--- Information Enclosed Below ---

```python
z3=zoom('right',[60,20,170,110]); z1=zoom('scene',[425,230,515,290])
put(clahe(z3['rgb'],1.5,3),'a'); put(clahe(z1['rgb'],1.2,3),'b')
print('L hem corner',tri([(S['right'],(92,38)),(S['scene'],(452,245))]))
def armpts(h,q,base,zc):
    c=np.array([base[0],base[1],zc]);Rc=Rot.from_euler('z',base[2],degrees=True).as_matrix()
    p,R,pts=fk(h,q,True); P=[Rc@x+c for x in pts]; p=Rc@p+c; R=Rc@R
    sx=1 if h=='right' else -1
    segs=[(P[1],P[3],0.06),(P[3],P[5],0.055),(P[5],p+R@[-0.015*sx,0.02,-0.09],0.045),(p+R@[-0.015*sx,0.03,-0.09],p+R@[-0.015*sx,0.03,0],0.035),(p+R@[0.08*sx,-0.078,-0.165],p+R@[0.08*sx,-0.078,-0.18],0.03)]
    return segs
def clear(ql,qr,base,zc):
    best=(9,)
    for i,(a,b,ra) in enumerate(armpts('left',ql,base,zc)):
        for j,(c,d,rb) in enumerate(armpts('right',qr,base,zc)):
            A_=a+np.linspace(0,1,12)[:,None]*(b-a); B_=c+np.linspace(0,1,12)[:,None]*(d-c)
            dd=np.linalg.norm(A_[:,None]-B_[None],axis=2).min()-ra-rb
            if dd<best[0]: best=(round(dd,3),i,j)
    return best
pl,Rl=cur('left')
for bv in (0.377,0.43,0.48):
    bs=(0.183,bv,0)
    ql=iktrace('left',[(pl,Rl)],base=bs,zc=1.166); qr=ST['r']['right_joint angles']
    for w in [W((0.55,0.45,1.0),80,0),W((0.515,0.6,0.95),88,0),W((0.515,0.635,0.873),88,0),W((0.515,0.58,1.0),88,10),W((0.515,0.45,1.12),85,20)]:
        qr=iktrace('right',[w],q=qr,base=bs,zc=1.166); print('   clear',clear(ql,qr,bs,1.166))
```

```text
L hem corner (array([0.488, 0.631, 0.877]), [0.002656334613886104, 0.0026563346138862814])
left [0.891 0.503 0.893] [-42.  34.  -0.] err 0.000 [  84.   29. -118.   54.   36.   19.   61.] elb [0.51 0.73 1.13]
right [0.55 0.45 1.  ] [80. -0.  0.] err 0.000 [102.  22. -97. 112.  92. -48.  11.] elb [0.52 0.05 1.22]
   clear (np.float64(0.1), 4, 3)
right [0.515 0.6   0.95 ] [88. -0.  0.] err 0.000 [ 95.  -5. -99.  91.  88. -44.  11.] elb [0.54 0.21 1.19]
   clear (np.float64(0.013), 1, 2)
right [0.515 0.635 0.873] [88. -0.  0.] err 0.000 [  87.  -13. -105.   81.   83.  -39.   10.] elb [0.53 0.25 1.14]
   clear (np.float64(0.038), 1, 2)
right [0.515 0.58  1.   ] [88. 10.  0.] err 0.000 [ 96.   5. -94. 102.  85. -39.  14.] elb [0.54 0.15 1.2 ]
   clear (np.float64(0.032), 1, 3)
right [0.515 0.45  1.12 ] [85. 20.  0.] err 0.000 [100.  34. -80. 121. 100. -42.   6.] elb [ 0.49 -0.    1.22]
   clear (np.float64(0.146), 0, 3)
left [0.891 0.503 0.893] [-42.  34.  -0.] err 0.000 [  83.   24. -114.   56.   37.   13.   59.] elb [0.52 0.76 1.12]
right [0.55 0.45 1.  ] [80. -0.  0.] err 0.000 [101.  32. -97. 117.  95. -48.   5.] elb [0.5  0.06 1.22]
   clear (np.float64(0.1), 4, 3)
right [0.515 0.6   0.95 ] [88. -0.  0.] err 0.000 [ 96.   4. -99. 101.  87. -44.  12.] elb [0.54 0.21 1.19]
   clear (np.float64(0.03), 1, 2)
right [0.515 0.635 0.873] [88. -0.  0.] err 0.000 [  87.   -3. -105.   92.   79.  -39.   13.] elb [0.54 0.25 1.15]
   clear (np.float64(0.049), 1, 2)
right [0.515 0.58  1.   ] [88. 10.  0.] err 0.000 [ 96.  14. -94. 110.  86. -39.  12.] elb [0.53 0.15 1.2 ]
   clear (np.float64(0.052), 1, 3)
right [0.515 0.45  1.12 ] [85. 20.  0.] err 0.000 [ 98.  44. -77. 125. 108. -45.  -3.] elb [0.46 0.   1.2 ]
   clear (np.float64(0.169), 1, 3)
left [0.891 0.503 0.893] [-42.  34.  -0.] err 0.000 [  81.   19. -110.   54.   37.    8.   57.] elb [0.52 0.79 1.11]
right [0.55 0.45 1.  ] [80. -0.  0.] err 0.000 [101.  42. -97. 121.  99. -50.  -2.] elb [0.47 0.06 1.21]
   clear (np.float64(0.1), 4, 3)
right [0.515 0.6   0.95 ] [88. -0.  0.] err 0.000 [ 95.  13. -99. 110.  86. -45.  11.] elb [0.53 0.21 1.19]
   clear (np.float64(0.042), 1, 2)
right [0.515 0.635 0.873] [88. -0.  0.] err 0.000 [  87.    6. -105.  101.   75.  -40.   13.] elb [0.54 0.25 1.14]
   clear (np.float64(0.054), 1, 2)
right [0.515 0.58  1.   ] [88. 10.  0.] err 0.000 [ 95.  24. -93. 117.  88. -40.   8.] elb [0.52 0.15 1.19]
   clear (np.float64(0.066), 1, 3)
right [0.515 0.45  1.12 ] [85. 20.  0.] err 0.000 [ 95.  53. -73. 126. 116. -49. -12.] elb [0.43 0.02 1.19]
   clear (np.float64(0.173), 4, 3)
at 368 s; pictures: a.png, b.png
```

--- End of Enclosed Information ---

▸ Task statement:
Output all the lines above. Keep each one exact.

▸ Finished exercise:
```python
z3=zoom('right',[60,20,170,110]); z1=zoom('scene',[425,230,515,290])
put(clahe(z3['rgb'],1.5,3),'a'); put(clahe(z1['rgb'],1.2,3),'b')
print('L hem corner',tri([(S['right'],(92,38)),(S['scene'],(452,245))]))
def armpts(h,q,base,zc):
    c=np.array([base[0],base[1],zc]);Rc=Rot.from_euler('z',base[2],degrees=True).as_matrix()
    p,R,pts=fk(h,q,True); P=[Rc@x+c for x in pts]; p=Rc@p+c; R=Rc@R
    sx=1 if h=='right' else -1
    segs=[(P[1],P[3],0.06),(P[3],P[5],0.055),(P[5],p+R@[-0.015*sx,0.02,-0.09],0.045),(p+R@[-0.015*sx,0.03,-0.09],p+R@[-0.015*sx,0.03,0],0.035),(p+R@[0.08*sx,-0.078,-0.165],p+R@[0.08*sx,-0.078,-0.18],0.03)]
    return segs
def clear(ql,qr,base,zc):
    best=(9,)
    for i,(a,b,ra) in enumerate(armpts('left',ql,base,zc)):
        for j,(c,d,rb) in enumerate(armpts('right',qr,base,zc)):
            A_=a+np.linspace(0,1,12)[:,None]*(b-a); B_=c+np.linspace(0,1,12)[:,None]*(d-c)
            dd=np.linalg.norm(A_[:,None]-B_[None],axis=2).min()-ra-rb
            if dd<best[0]: best=(round(dd,3),i,j)
    return best
pl,Rl=cur('left')
for bv in (0.377,0.43,0.48):
    bs=(0.183,bv,0)
    ql=iktrace('left',[(pl,Rl)],base=bs,zc=1.166); qr=ST['r']['right_joint angles']
    for w in [W((0.55,0.45,1.0),80,0),W((0.515,0.6,0.95),88,0),W((0.515,0.635,0.873),88,0),W((0.515,0.58,1.0),88,10),W((0.515,0.45,1.12),85,20)]:
        qr=iktrace('right',[w],q=qr,base=bs,zc=1.166); print('   clear',clear(ql,qr,bs,1.166))
```

```text
L hem corner (array([0.488, 0.631, 0.877]), [0.002656334613886104, 0.0026563346138862814])
left [0.891 0.503 0.893] [-42.  34.  -0.] err 0.000 [  84.   29. -118.   54.   36.   19.   61.] elb [0.51 0.73 1.13]
right [0.55 0.45 1.  ] [80. -0.  0.] err 0.000 [102.  22. -97. 112.  92. -48.  11.] elb [0.52 0.05 1.22]
   clear (np.float64(0.1), 4, 3)
right [0.515 0.6   0.95 ] [88. -0.  0.] err 0.000 [ 95.  -5. -99.  91.  88. -44.  11.] elb [0.54 0.21 1.19]
   clear (np.float64(0.013), 1, 2)
right [0.515 0.635 0.873] [88. -0.  0.] err 0.000 [  87.  -13. -105.   81.   83.  -39.   10.] elb [0.53 0.25 1.14]
   clear (np.float64(0.038), 1, 2)
right [0.515 0.58  1.   ] [88. 10.  0.] err 0.000 [ 96.   5. -94. 102.  85. -39.  14.] elb [0.54 0.15 1.2 ]
   clear (np.float64(0.032), 1, 3)
right [0.515 0.45  1.12 ] [85. 20.  0.] err 0.000 [100.  34. -80. 121. 100. -42.   6.] elb [ 0.49 -0.    1.22]
   clear (np.float64(0.146), 0, 3)
left [0.891 0.503 0.893] [-42.  34.  -0.] err 0.000 [  83.   24. -114.   56.   37.   13.   59.] elb [0.52 0.76 1.12]
right [0.55 0.45 1.  ] [80. -0.  0.] err 0.000 [101.  32. -97. 117.  95. -48.   5.] elb [0.5  0.06 1.22]
   clear (np.float64(0.1), 4, 3)
right [0.515 0.6   0.95 ] [88. -0.  0.] err 0.000 [ 96.   4. -99. 101.  87. -44.  12.] elb [0.54 0.21 1.19]
   clear (np.float64(0.03), 1, 2)
right [0.515 0.635 0.873] [88. -0.  0.] err 0.000 [  87.   -3. -105.   92.   79.  -39.   13.] elb [0.54 0.25 1.15]
   clear (np.float64(0.049), 1, 2)
right [0.515 0.58  1.   ] [88. 10.  0.] err 0.000 [ 96.  14. -94. 110.  86. -39.  12.] elb [0.53 0.15 1.2 ]
   clear (np.float64(0.052), 1, 3)
right [0.515 0.45  1.12 ] [85. 20.  0.] err 0.000 [ 98.  44. -77. 125. 108. -45.  -3.] elb [0.46 0.   1.2 ]
   clear (np.float64(0.169), 1, 3)
left [0.891 0.503 0.893] [-42.  34.  -0.] err 0.000 [  81.   19. -110.   54.   37.    8.   57.] elb [0.52 0.79 1.11]
right [0.55 0.45 1.  ] [80. -0.  0.] err 0.000 [101.  42. -97. 121.  99. -50.  -2.] elb [0.47 0.06 1.21]
   clear (np.float64(0.1), 4, 3)
right [0.515 0.6   0.95 ] [88. -0.  0.] err 0.000 [ 95.  13. -99. 110.  86. -45.  11.] elb [0.53 0.21 1.19]
   clear (np.float64(0.042), 1, 2)
right [0.515 0.635 0.873] [88. -0.  0.] err 0.000 [  87.    6. -105.  101.   75.  -40.   13.] elb [0.54 0.25 1.14]
   clear (np.float64(0.054), 1, 2)
right [0.515 0.58  1.   ] [88. 10.  0.] err 0.000 [ 95.  24. -93. 117.  88. -40.   8.] elb [0.52 0.15 1.19]
   clear (np.float64(0.066), 1, 3)
right [0.515 0.45  1.12 ] [85. 20.  0.] err 0.000 [ 95.  53. -73. 126. 116. -49. -12.] elb [0.43 0.02 1.19]
   clear (np.float64(0.173), 4, 3)
at 368 s; pictures: a.png, b.png
```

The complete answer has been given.